Wire is the way to go. The Tuna weren't biting off it was probably
Kings or Cuda's, crews on party boats stay away from wire simply because
it's hard to work, especially with non fisher people, kinking ect.

Harry Krause wrote:

Ron M. wrote:
Several times, I've been on charters off the Texas coast when we ran
into a school of blackfin tuna, mostly in the 10-30 pound range. What
normally happened was, the crew would throw out a couple handfuls of
sardine chunks, then immediately free-line a whole sardine into the
chum. It would get hit almost instantly, and then they'd hand the rod
to a guest. They used 3 rods at a time; they couldn't have 15 guests
all hooked up at once; it'd be a tangled mess.

The rigs were freelines... just a tuna hook tied directly to the end
of the mono, nothing else.

The problem was, at least half the time the blackfin would bite through
the 50# mono and the crew would have to reel it in, tie on another
hook, etc. They used a HUGE amount of time doing this, sometimes
getting 5 ot 6 biteoffs in a row before finally hooking one.

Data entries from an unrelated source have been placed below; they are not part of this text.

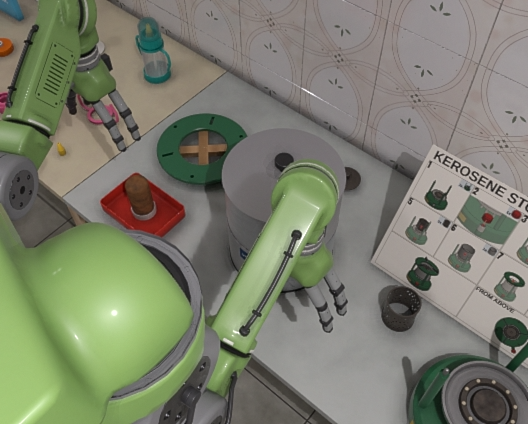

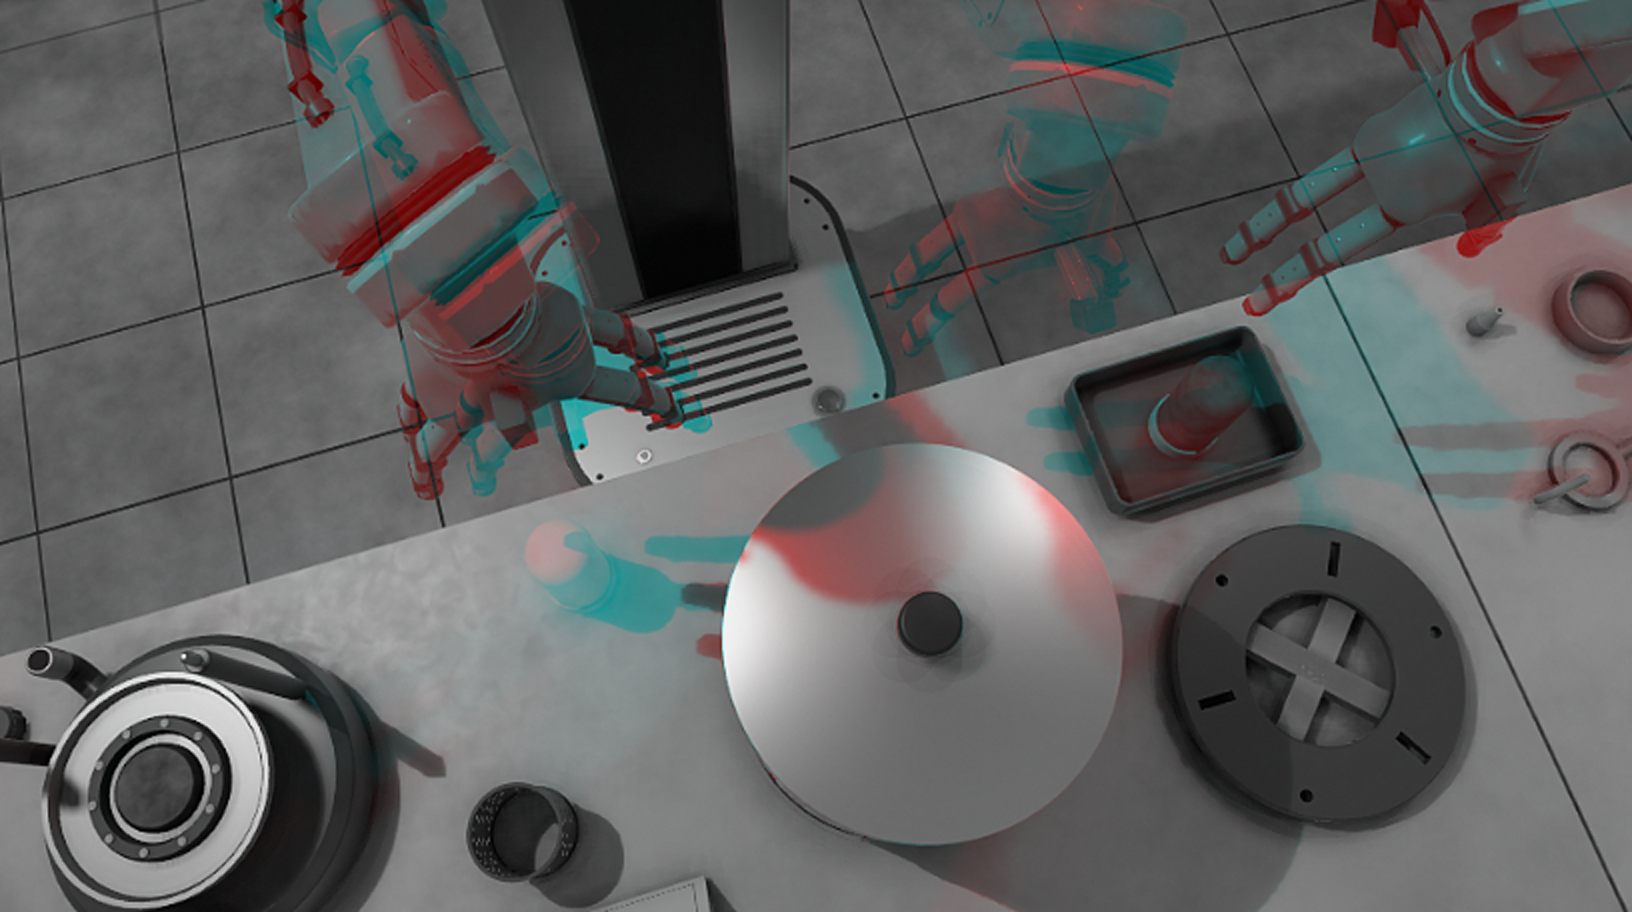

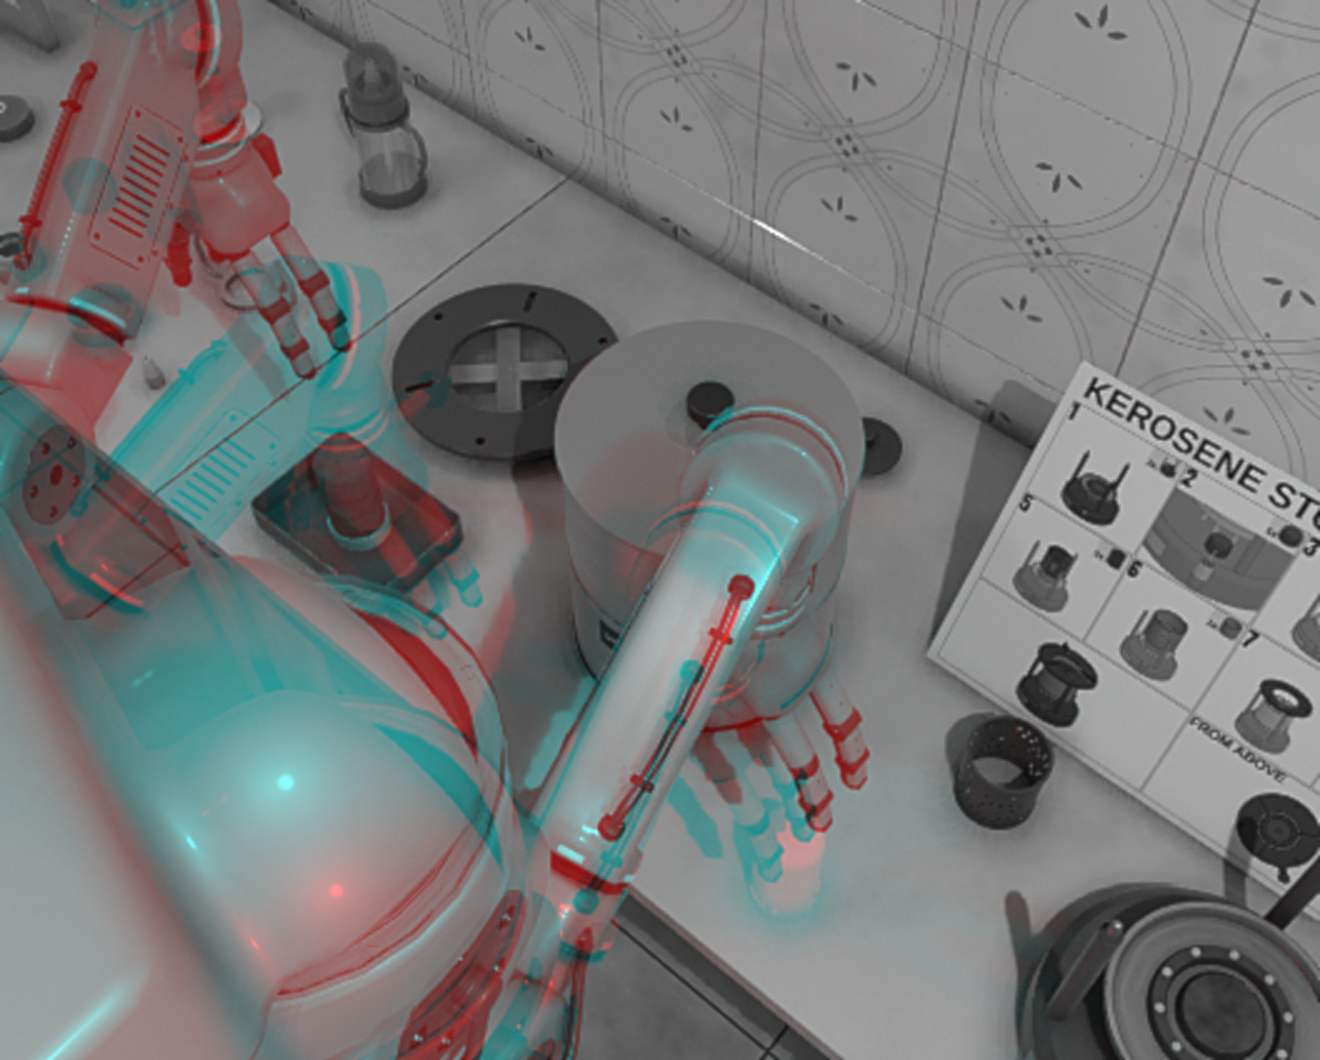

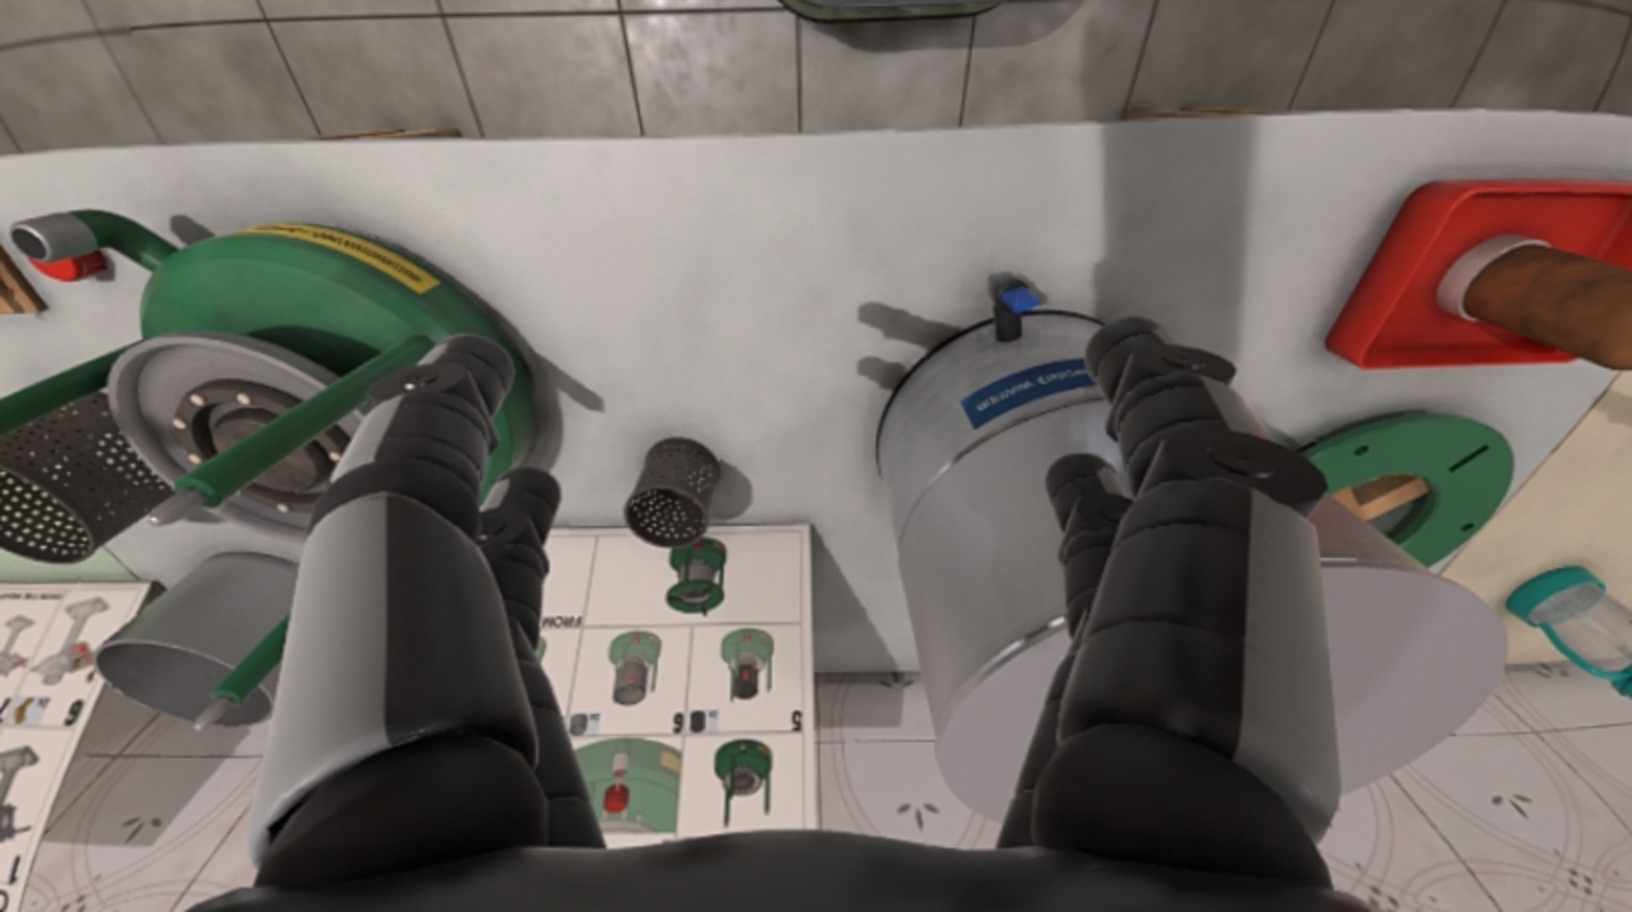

My question: is there any particular reason why they don't use a fine
wire leader, to prevent so many biteoffs? These tuna were 10-30
pounds, and a 20# leader would be plenty strong and very fine. I don't
know why it wouldn't work, but these guys were seasoned pros, and knew
what they were doing. Any comments out there?

Ron M.


I've only been on two charters where the crew used wire leaders, once
when "sharking" off Cancun, and the other time when fishing for wahoo.
My guess is the crew didn't like wire leaders because some fish see them
easier than than see clear flurocarbon leaders, and they tend to kink,
and at trolling speeds, they don't make for as natural a presentation.

--
January 20th, 2009: Hang in there, America!